U Colorado has a decent presentation on it - any physics department lecture would do as they all study the topic:
http://www.colorado.edu/physics/EducationIssues/ModernPhysics/Lecture_Notes/CSMSP11_Lecture11_AtomicSpectra(asgiven).pdf
When energy is released in an atom, such as when an electron falls from a higher energy state to a lower energy state, it will emit a photon - that is the same as saying it will emit EM wave. That released EM wave (photon) contains the energy it released.
Mass and energy are the same thing. Photon (mass-less) carries momentum.
Photon and EM wave relationship is a different concept from wave-particle duality. Wave-particle duality is the concept that all particles exhibits wave properties and the reverse is also true. You can pick any subatomic particle, be it photon, electron, alpha particle, or for that matter, any particle. When you treat it as a particle, you can measure it's particle properties. When you treat it as a wave, you can measure its wave properties. You will find alpha particles doing crazy things like being at two places at the same time when you are treating it as a wave.
Back to photon - current theory is, all EM waves travel at c. However, there are studies pointing to possibly not all photons travel at c. U.C. Davis study on how gamma ray appears to be slower is pointing at possibly not all photons travel at c.
https://www.ucdavis.edu/news/gamma-ray-delay-may-be-sign-new-physics/
A lot of work are being done. We don't know all there is to know yet.
raspberrypi:
--- Quote from: calexanian on February 07, 2017, 09:33:27 pm ---Perhaps this thought may help. Magnetic fields can exist completely independent of a particle carrier or medium. Particles can interact with the field, but they are not necessary for it to propagate.
--- End quote ---
Every force has to have a gauge boson. Strong=gluon Weak= W and Z bosons EM= photon, and gravity = graviton (not seen ... yet). So the question here is what makes the photons for magnetic fields. Virtual photons are out because the ranges are too long, like 10^20th too long!
T3sl4co1l:
Who are you to tell a photon how far to travel? :-DD
Tim
raspberrypi:
--- Quote from: Rick Law on February 11, 2017, 04:04:51 am ---Photon and EM wave are the same thing. To say EM wave make photons is rather like saying H2O makes water. Photon is a packet of EM wave energy. EM wave traveling is a bunch of photons traveling.
When energy is released in an atom, such as when an electron falls from a higher energy state to a lower energy state, it will emit a photon - that is the same as saying it will emit EM wave. That released EM wave (photon) contains the energy it released.

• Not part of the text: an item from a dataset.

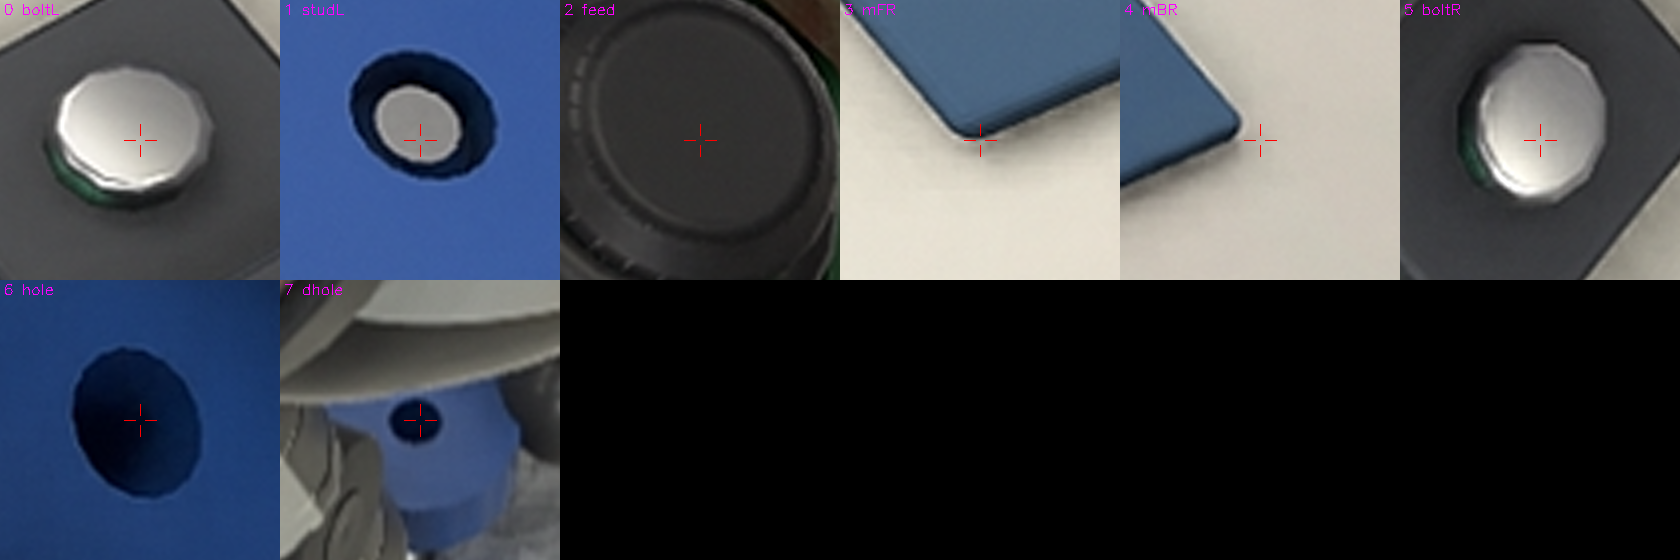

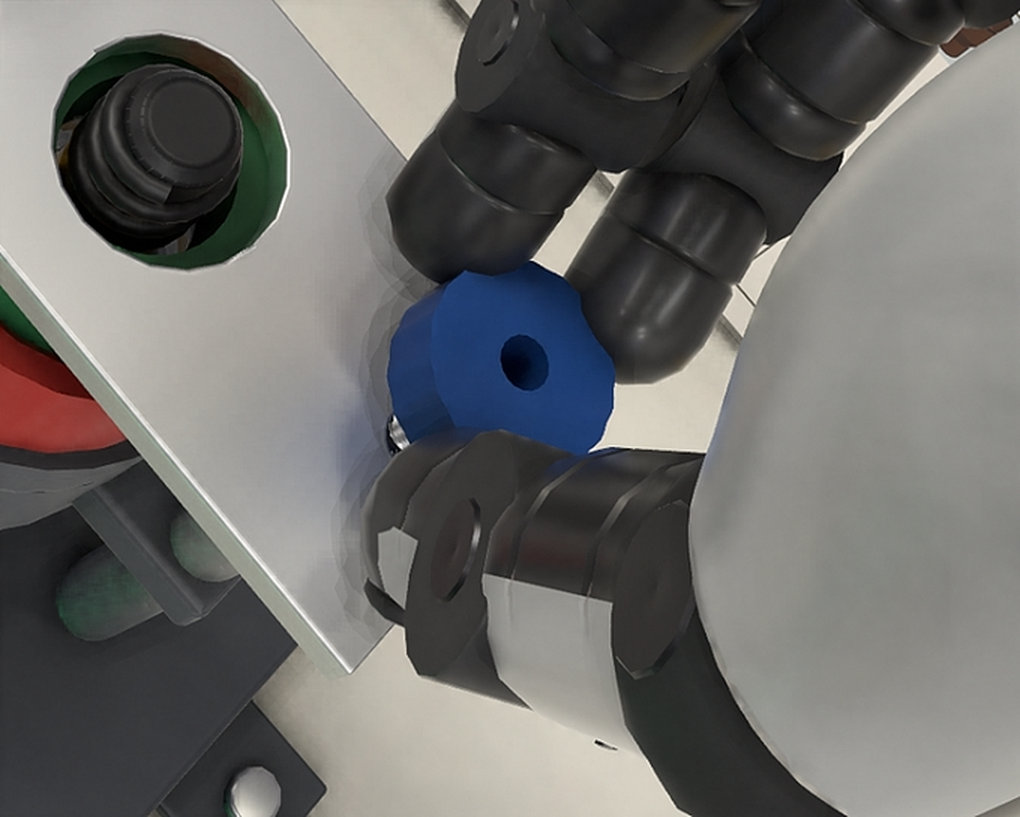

Mass and energy are the same thing. Photon (mass-less) carries momentum.
Photon and EM wave relationship is a different concept from wave-particle duality. Wave-particle duality is the concept that all particles exhibits wave properties and the reverse is also true. You can pick any subatomic particle, be it photon, electron, alpha particle, or for that matter, any particle. When you treat it as a particle, you can measure it's particle properties. When you treat it as a wave, you can measure its wave properties. You will find alpha particles doing crazy things like being at two places at the same time when you are treating it as a wave.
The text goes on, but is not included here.